War games in the China seas have ominous implications.

On 18 May, four Indian warships set out on a two-and-a-half month deployment in the South China and East China Seas, more generally, the north-west Pacific, ostensibly to ensure “freedom of navigation” over there. Of course, the Indian Navy is not alone—it is there to, among other things, carry out joint military exercises (“war games”) with the navies of the United States and Japan. Washington and New Delhi are supposedly furthering the “US–India Joint Strategic Vision for the Asia-Pacific and the Indian Ocean Region,” signed by Prime Minister Narendra Modi and US President Barack Obama in January 2015, which aims at “safeguarding maritime security and ensuring freedom of navigation and over-flight throughout the region, especially in the South China Sea.” The “war games” are an extension of “Exercise Malabar” involving the US and Indian navies with the Japan Maritime Self-Defence Force as a regular partner since 2014.

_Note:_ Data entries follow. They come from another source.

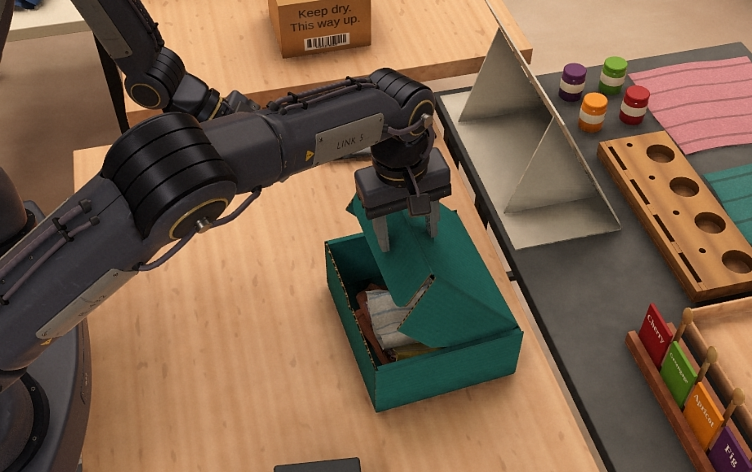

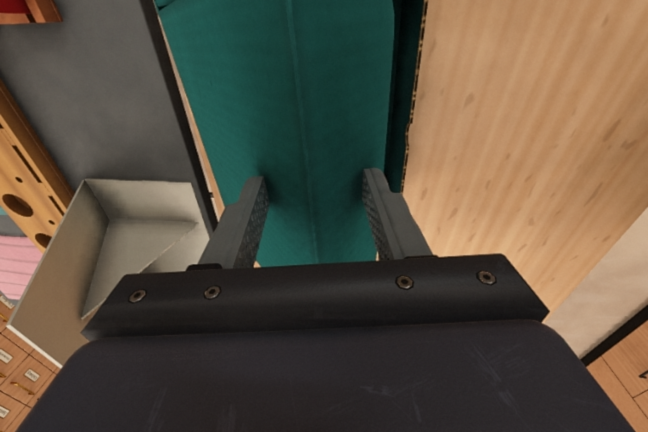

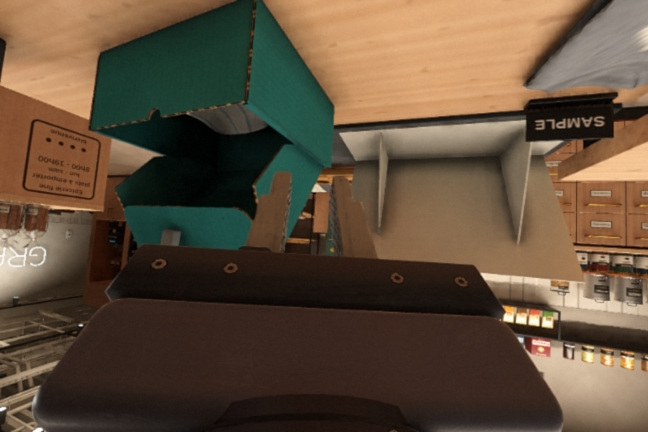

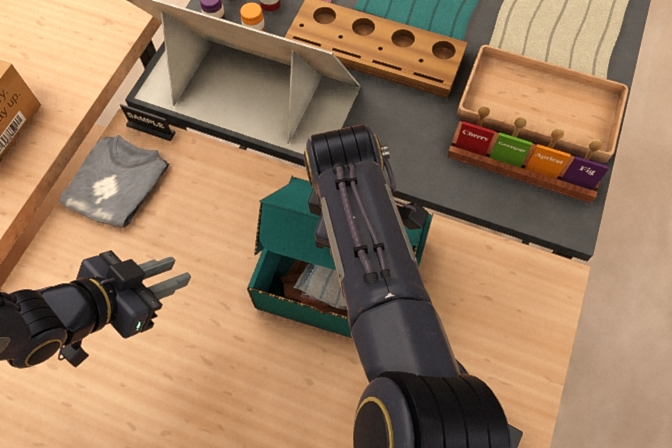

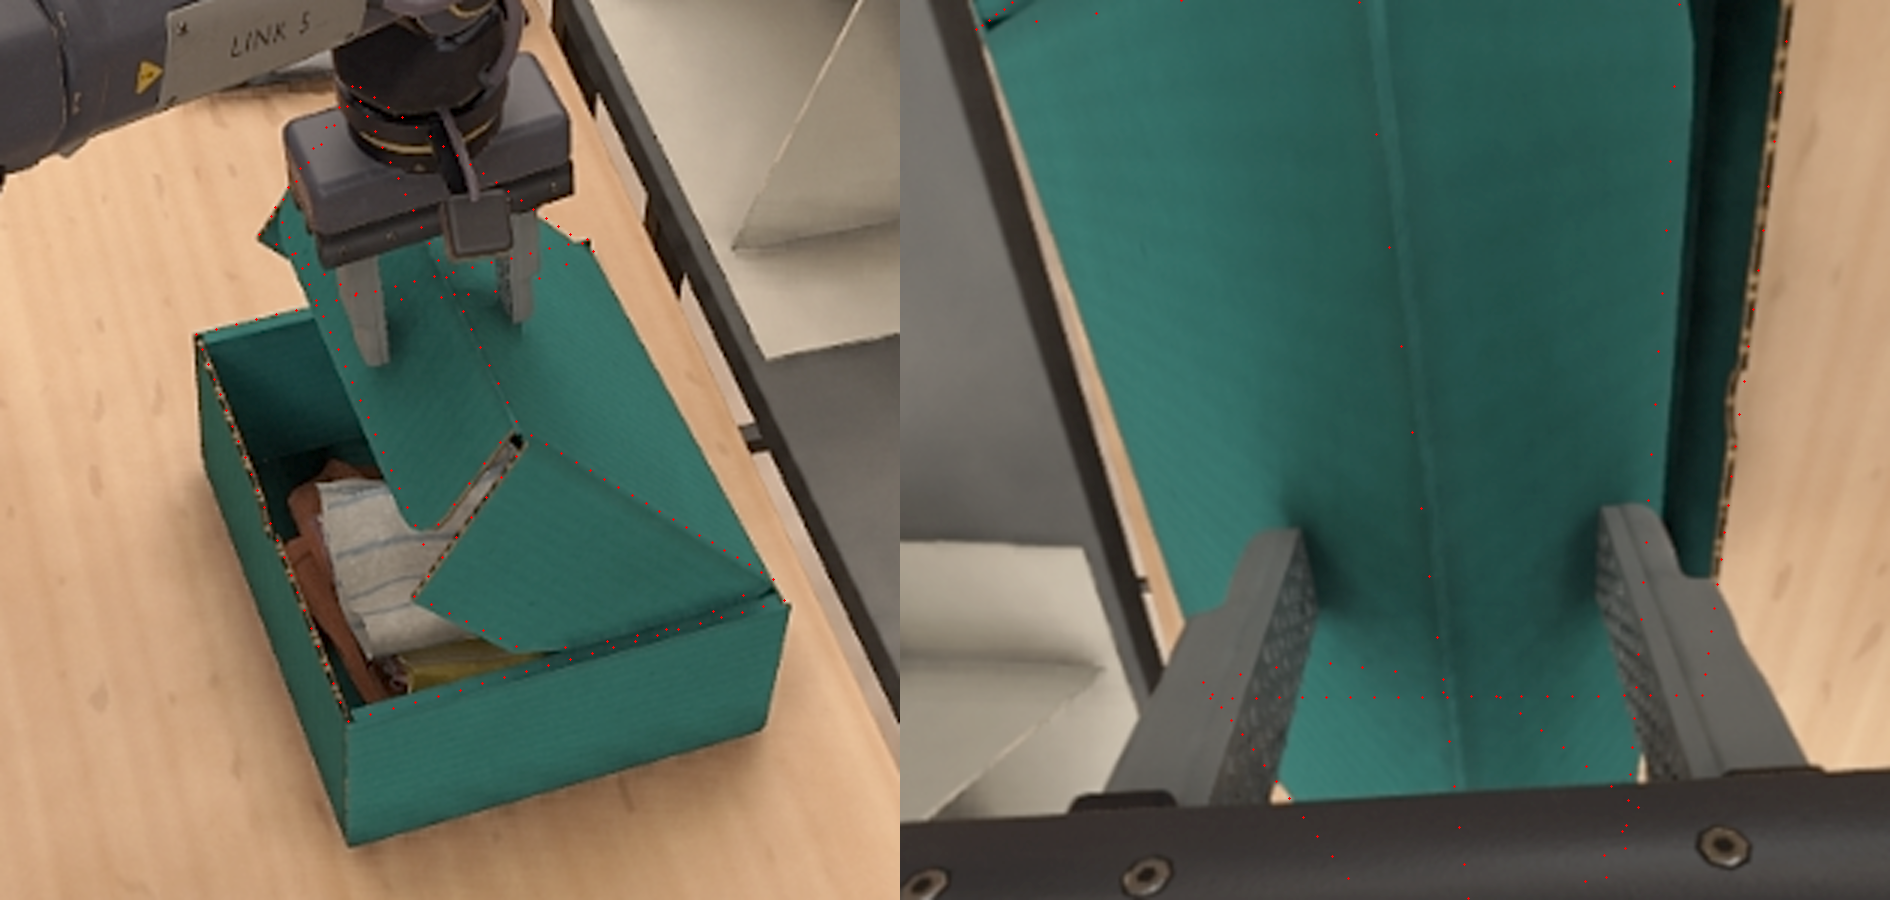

“Exercise Malabar” has gone a long way since it was first launched in 1992 when New Delhi initiated its foreign-policy somersault in the aftermath of the end of the Cold War. The ninth Malabar exercise, held in 2007, was perhaps the first one that went beyond the Indian Ocean, in this case, off the Japanese island of Okinawa, and the Japanese navy subsequently came on board first in 2009, again in 2011, and then regularly since 2014. In 2007, Australia and Singapore participated in military exercises in the Bay of Bengal. So what is new about these geopolitical manoeuvres?